"It's Beulah Pierce's wife in that flower garden of hers," the artist explained. "It seems kind of sad when she goes out there alone sometimes. You know how tired she generally is, and how homesick she's been for twenty years or so—'all gaunted up,' as Ben says, like every ranchman's wife—they have to work so hard. And in the house she's apt to be peevish and scold Beulah and the boys like she despised them. But when she goes out into that garden——"
"Tell me," said his listener, after waiting discreetly a moment.
"Well, she's mighty different. She stands around mooning at the hollyhocks and petunias and geraniums and things, the flowers that grew in her garden back East, and I reckon she kind of forgets and thinks she's a girl back home again. Her face gets all gentled up. I've watched her when she didn't notice me—she's looking so far off—and when she goes into the house again her voice is queer, and she forgets to rampage till Shane Riley lets the stew burn, or Beulah tracks mud into the front room, or something. I tried to show her there, looking soft, just that way." He sounded a little apologetic as he finished.

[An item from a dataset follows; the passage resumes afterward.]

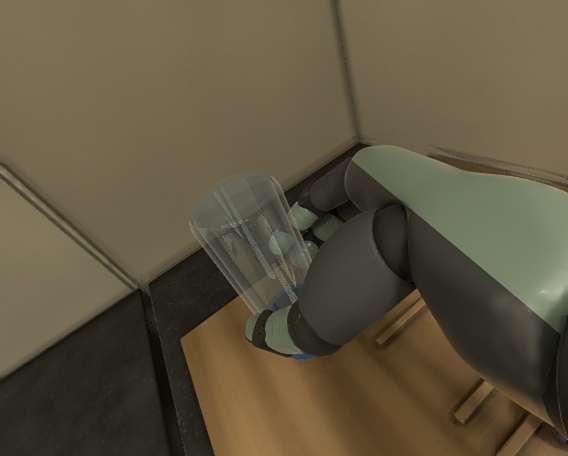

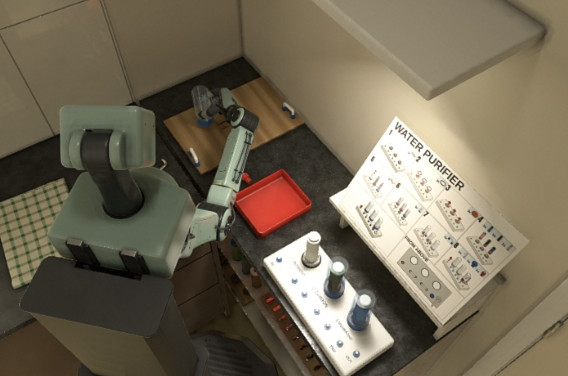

"It's delightful," she insisted, "and they're all good—I can't tell you how good. You must do more of them, and"—she paused and shot him a careful glance to determine how wary it behooved her to be—"and I believe you should let color alone for awhile, until you've had a teacher show you some things. You must learn the trick."

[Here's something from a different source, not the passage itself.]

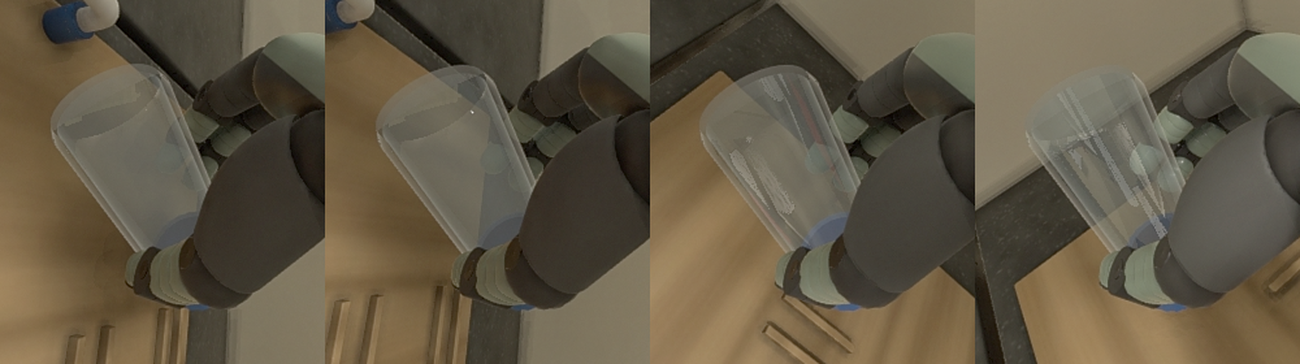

"Oh, I'd try to learn fast enough, if I had the chance." His eyes lighted with a kind of furtive wistfulness, as if he would not have her wholly fathom his longing.
"Of course you could learn. I believe you can do something—something fine."
She rose from the couch and glanced over his books, with an air of wishing to touch other matters before they dwelt long on this. She noticed with some surprise a set of Meredith.
"Do you read these?" she asked, taking down one of the volumes.
There was an instant return of his former shyness, a hint of the child and the invaded playhouse. But she knew what to do. Without further remark she calmly lost herself in "Diana."
"Those books were my father's," he said at last, with the air of addressing an explanation to some third person. She ignored this, not even glancing at him. "But I've read them," he added, still as if to another person.